M le Modi

On l’aime, on le courtise, on l’invite, il est reçu, ici et là, dans les capitales du monde et les palais présidentiels. On l’accueille chaleureusement, on sait que chez lui, il se montre autoritaire, cynique parfois, nationaliste toujours. Mais en visite, c’est un homme délicieux, à l’entregent délicat. On l’aime car il a dit à Poutine que sa guerre n’était pas une bonne idée, et parce qu’il cultive une certaine distance avec la Chine. Les ennemis de nos ennemis sont nos amis.

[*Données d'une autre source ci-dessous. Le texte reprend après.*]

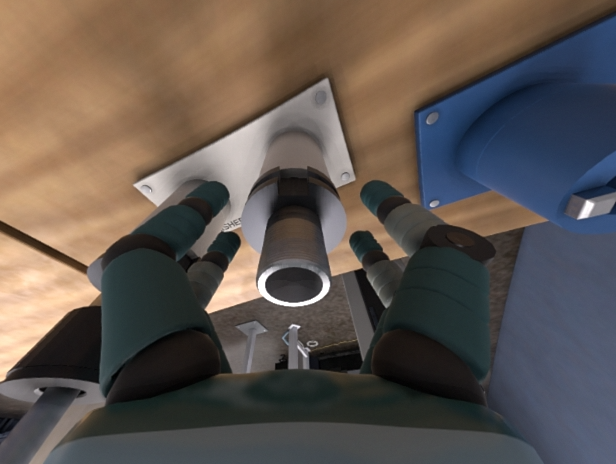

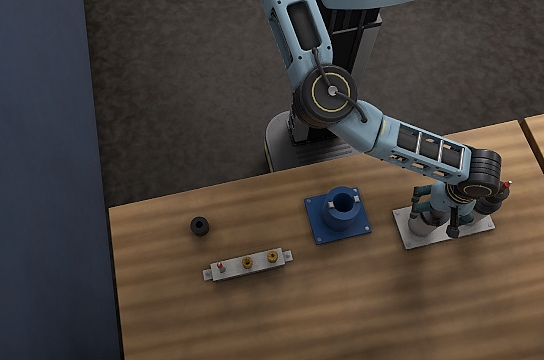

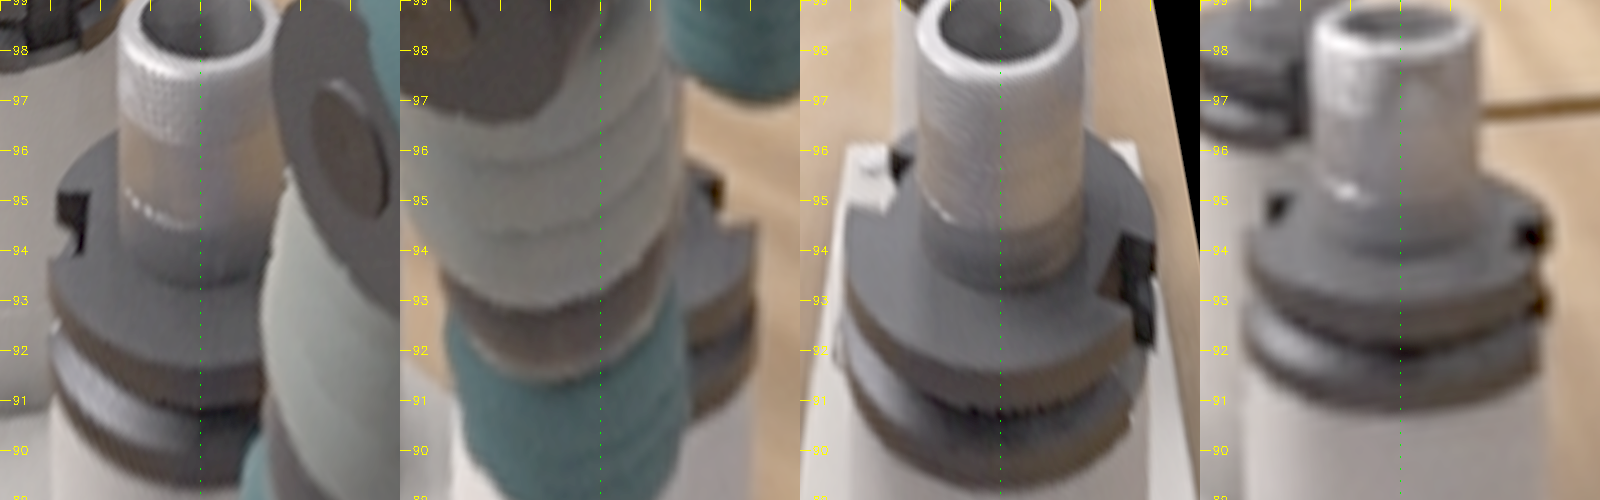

Cette fois-ci c’est lui, Narendra Modi, qui a reçu. Les hôtes du G20 étaient à New Dehli le weekend passé. Le couronnement d’une ère qui a vu le pays doubler la Chine en nombre d’habitants, 1,4 milliard, poser une fusée sur la Lune, dépasser la France et la Grande-Bretagne au classement mondial du PIB. Poutine et Xi ont boudé. Xi le perfide, qui a profité de la réédition de la carte officielle du pays pour rogner virtuellement des bouts de territoire chez ses voisins, dont l’Inde. Et Poutine le paria, tout occupé à trouver des munitions en Corée du Nord. Mais leur défection ne change rien à l’affaire. Par hasard, c’est-à-dire par le jeu du tournus naturel de la présidence du G20, M a été président du monde, le temps d’un week-end.

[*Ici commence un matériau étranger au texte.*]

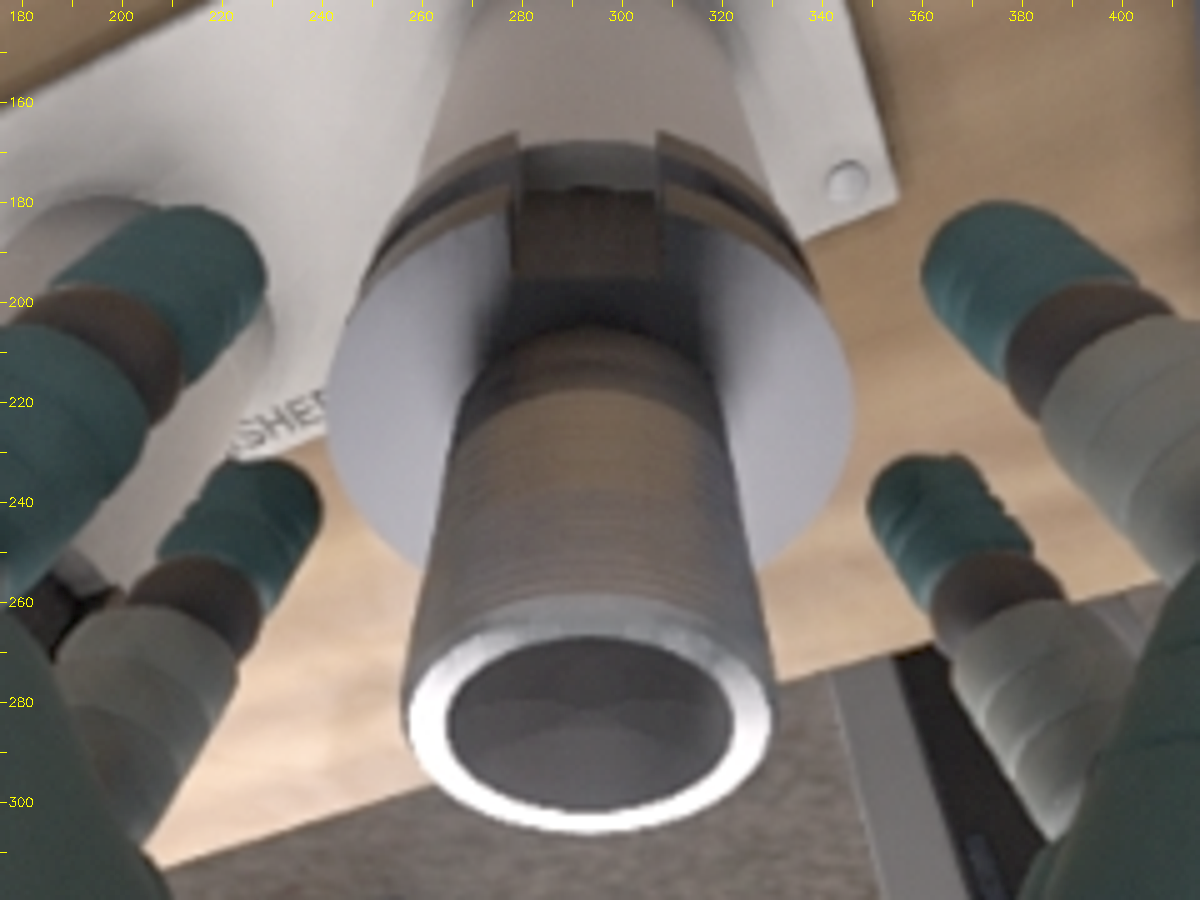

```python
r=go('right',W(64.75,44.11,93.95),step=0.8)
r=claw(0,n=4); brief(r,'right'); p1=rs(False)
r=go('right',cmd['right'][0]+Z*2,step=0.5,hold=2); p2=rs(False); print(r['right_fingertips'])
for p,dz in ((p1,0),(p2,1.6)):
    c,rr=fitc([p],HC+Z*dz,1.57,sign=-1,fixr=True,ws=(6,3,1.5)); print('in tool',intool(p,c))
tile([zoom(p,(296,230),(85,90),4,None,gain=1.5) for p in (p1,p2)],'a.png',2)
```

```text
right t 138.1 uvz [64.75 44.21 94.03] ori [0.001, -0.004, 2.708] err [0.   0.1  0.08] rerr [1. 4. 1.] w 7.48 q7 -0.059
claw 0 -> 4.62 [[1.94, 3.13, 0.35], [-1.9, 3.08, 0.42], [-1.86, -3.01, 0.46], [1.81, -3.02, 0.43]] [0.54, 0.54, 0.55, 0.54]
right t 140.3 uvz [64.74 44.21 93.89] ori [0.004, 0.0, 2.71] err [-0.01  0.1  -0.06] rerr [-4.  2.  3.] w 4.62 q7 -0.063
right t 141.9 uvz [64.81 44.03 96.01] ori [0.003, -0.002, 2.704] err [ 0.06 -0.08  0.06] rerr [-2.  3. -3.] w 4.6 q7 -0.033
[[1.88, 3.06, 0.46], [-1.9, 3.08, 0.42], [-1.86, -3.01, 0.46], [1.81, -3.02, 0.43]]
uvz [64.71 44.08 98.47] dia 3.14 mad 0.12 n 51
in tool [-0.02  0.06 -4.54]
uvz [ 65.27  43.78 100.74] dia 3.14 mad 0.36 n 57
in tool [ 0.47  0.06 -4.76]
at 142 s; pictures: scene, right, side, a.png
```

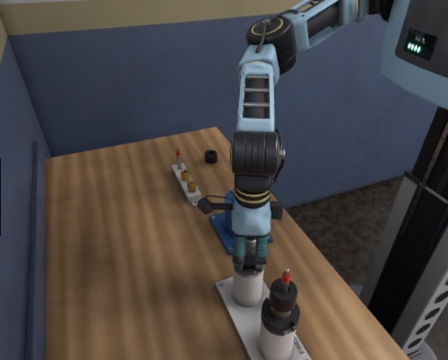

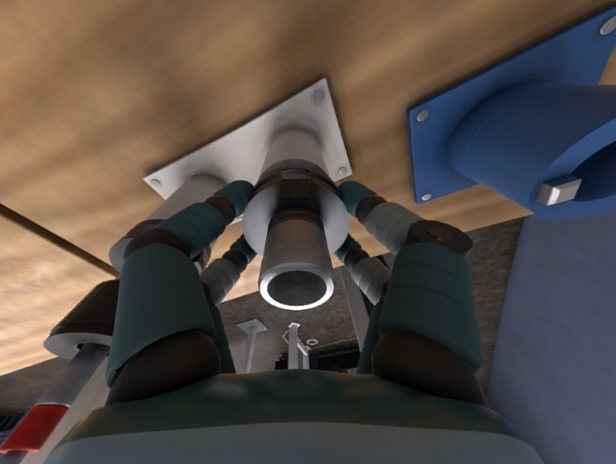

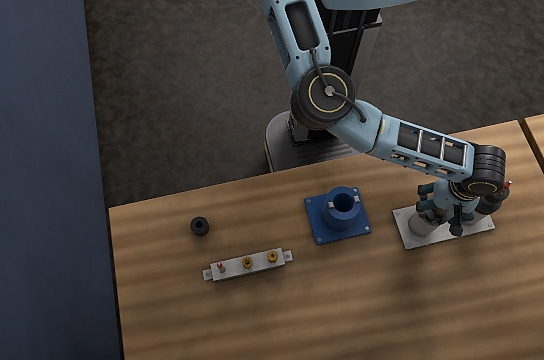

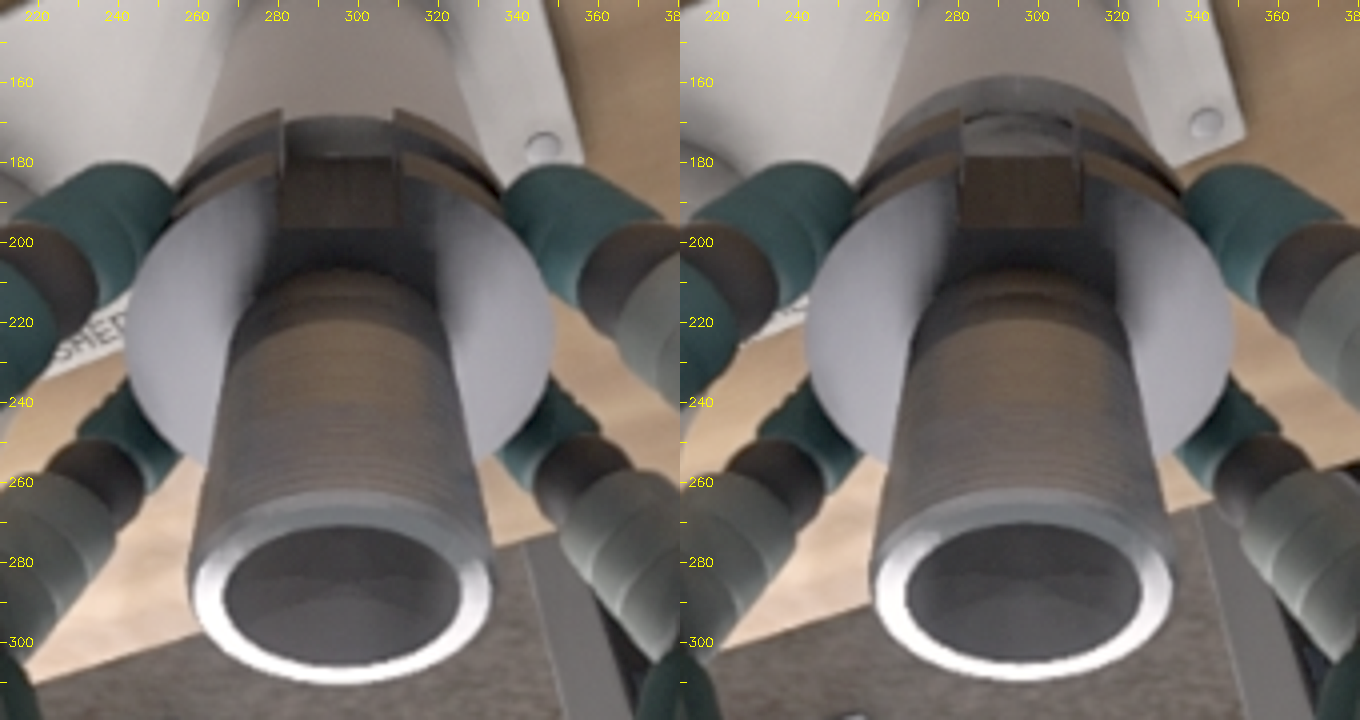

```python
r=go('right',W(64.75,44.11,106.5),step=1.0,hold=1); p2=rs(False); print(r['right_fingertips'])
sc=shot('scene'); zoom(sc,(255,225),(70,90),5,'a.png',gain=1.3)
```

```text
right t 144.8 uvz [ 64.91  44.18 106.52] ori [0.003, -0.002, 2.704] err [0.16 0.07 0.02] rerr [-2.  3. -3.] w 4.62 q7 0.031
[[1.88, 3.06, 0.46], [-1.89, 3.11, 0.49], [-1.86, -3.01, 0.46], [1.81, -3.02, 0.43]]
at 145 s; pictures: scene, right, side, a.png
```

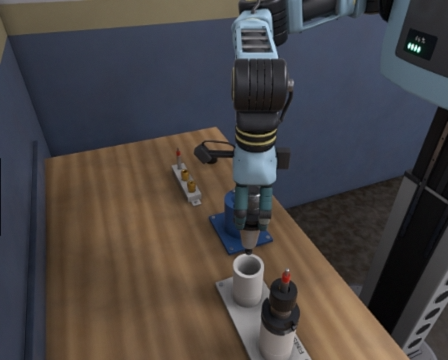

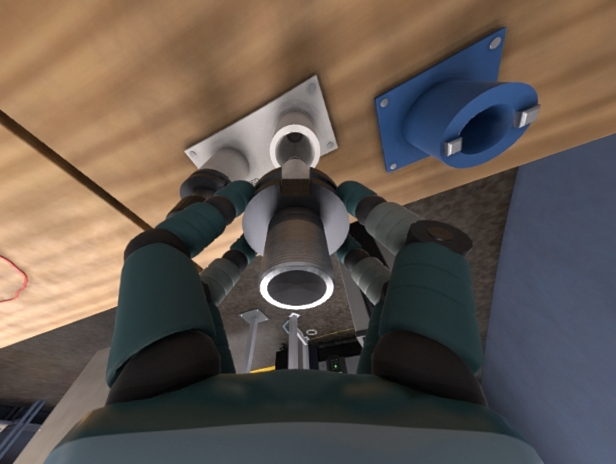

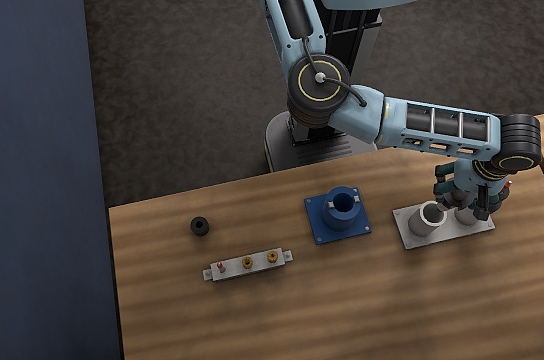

Il y a longtemps que l’Inde se présente comme la plus grande démocratie du monde, allusion à peine voilée à son puissant voisin moins regardant. Elle y ajoute un nouveau récit que Modi s’ingénie à imprimer. L’Inde serait la vraie porte-parole du « Sud global », la seule, et elle serait une alternative pour tous ceux qui ont à se plaindre des Grands mais qui les sollicitent par nécessité. L’Inde n’a pas la capacité économique de les soutenir à bouts de bras, mais elle sait leur parler, les séduire, et leur faire miroiter un appui diplomatique sans payer le prix fort.

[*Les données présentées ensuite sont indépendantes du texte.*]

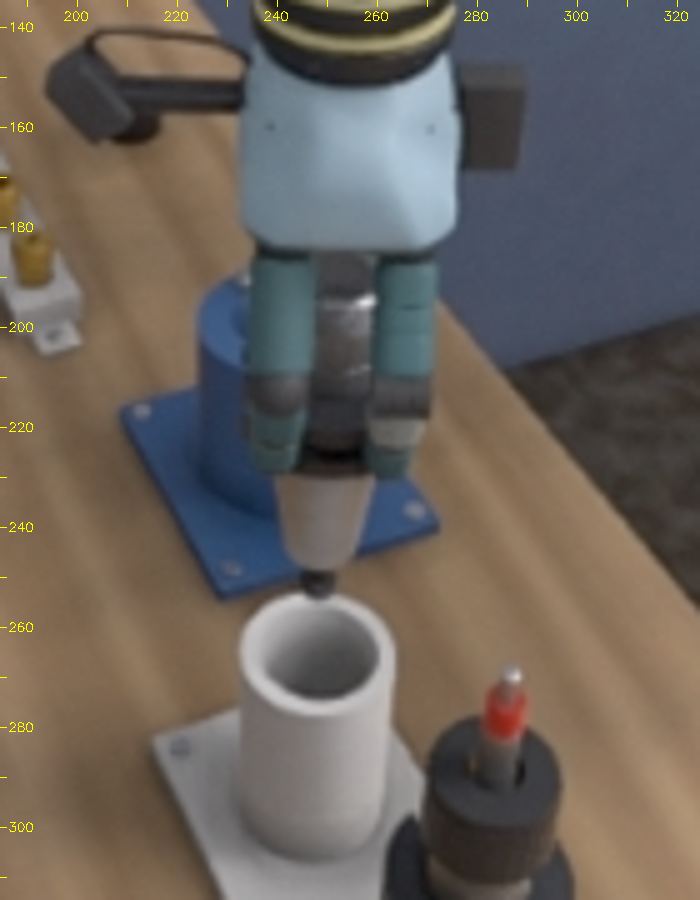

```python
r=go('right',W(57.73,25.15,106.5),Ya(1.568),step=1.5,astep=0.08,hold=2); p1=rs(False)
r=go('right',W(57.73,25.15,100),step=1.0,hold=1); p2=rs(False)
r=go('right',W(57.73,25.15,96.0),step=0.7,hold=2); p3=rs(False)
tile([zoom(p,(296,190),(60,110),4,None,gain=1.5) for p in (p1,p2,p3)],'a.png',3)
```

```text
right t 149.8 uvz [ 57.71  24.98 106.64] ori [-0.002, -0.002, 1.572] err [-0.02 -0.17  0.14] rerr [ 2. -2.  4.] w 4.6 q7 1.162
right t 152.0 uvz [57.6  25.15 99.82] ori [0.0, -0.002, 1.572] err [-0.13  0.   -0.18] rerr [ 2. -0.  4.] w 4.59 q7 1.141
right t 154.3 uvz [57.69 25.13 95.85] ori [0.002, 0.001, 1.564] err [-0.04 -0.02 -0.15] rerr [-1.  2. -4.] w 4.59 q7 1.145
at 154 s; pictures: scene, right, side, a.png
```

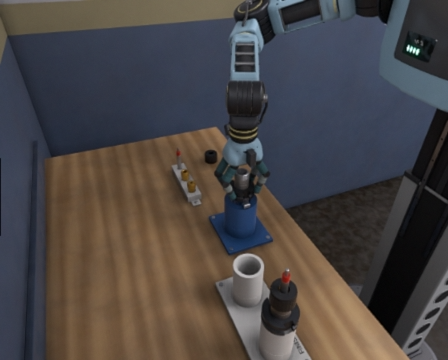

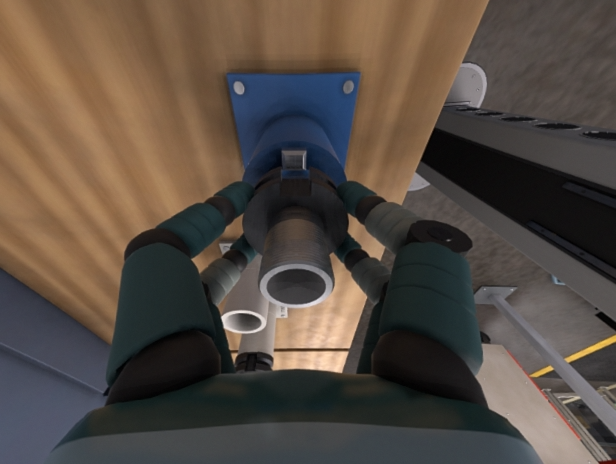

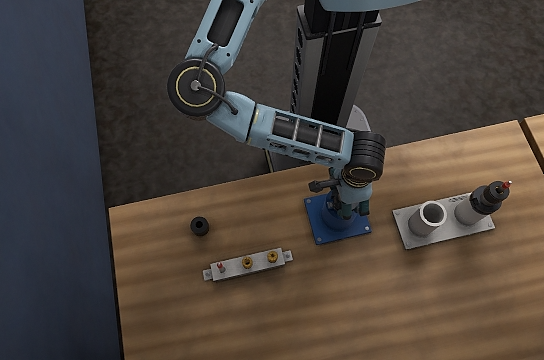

La nouvelle ambition s’accompagne d’un nouveau nom : le Bharat, vieille appellation issue du sanskrit, pure de la colonisation anglaise, et dont le nom évoque un empereur conquérant. C’est ainsi que le président indien souhaiterait que l’on désigne désormais son pays. Le carton d’invitation aux leaders du G20 y faisait référence.

Le « moment » de l’Inde n’est pas encore venu. Dans le film de Fritz Lang, à la fin, M le maudit est confondu.

Modi n’est pas vertueux pour autant. Il veut former une nation exclusivement hindoue. Des millions d’Indiens musulmans ou chrétiens sont ostracisés. Il s’est montré indifférent aux violences qui ont secoué l’État du Manipur, son parti nourrit depuis des décennies la xénophobie et incite au racisme. Modi maudit la différence.

La grande démocratie est une démocratie illibérale comme on dit aujourd’hui, quand elle est gâtée par le nationalisme, dévoyée par les atteintes aux libertés civiles, pervertie par la violence envers les minorités, et sourde aux injustices. De passage récemment en Suisse, l’écrivaine Arundhati Roy allait plus loin : " Ce qui se passe en Inde, disait-elle, c'est que la nation, le gouvernement, toutes les institutions, le parti au pouvoir sont une seule et même chose, et ce n'est pas ce que l'on attend d'une démocratie".

Le « moment » de l’Inde n’est pas encore venu. Dans le film de Fritz Lang, à la fin, M le maudit est confondu.